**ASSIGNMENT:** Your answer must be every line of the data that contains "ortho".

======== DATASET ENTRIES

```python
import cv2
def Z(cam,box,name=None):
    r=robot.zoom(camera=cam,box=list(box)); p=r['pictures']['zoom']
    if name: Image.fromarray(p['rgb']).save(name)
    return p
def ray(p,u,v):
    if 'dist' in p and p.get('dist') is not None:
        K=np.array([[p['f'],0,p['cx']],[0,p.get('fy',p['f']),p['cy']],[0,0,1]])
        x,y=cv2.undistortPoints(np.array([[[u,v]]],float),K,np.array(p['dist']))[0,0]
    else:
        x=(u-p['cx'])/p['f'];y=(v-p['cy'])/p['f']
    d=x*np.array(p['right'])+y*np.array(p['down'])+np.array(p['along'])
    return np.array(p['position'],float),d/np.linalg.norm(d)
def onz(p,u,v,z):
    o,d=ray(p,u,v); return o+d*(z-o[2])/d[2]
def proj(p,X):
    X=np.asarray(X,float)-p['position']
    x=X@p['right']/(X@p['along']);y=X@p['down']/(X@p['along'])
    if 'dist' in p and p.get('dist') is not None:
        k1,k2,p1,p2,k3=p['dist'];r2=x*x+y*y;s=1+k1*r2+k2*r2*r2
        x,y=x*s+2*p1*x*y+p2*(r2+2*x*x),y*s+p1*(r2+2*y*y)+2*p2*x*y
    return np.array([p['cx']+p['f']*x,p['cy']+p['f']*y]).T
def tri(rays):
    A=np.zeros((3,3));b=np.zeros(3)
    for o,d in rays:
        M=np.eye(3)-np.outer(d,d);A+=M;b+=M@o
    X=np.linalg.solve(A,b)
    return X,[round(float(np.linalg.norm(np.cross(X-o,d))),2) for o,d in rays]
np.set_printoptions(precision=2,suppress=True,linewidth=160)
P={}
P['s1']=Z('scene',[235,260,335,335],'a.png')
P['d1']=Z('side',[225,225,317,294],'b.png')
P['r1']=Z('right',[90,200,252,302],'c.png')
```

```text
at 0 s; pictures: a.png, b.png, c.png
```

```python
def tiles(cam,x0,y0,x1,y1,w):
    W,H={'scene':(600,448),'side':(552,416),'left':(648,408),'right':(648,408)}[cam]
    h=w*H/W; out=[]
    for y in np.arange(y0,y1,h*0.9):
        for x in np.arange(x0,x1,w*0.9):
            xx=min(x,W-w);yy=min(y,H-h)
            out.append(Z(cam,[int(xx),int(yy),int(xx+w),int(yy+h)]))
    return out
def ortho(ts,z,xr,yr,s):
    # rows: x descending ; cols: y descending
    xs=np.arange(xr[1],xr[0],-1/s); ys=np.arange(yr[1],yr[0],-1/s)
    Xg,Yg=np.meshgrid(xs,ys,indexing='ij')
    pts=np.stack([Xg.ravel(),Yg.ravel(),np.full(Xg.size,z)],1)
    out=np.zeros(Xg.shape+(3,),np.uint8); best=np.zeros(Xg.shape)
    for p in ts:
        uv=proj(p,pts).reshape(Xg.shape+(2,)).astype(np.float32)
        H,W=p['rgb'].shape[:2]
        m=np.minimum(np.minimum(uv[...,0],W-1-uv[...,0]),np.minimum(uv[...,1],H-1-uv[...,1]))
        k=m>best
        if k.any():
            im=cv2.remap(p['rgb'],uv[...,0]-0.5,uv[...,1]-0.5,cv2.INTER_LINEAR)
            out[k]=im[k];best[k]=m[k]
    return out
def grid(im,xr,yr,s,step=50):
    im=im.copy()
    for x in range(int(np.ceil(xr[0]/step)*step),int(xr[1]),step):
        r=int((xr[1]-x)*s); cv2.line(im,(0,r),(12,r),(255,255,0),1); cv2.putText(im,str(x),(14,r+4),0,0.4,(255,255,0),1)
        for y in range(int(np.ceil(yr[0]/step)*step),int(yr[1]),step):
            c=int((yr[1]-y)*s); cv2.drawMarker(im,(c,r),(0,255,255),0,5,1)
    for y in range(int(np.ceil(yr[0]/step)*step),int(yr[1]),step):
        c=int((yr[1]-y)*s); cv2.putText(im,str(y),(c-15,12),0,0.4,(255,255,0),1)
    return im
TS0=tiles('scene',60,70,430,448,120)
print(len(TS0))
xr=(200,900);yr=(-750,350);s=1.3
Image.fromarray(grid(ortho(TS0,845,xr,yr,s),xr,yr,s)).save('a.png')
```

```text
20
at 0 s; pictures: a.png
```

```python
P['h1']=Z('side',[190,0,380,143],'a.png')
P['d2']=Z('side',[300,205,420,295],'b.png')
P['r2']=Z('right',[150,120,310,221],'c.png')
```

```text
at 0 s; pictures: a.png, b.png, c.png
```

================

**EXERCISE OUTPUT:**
def ortho(ts,z,xr,yr,s):
Image.fromarray(grid(ortho(TS0,845,xr,yr,s),xr,yr,s)).save('a.png')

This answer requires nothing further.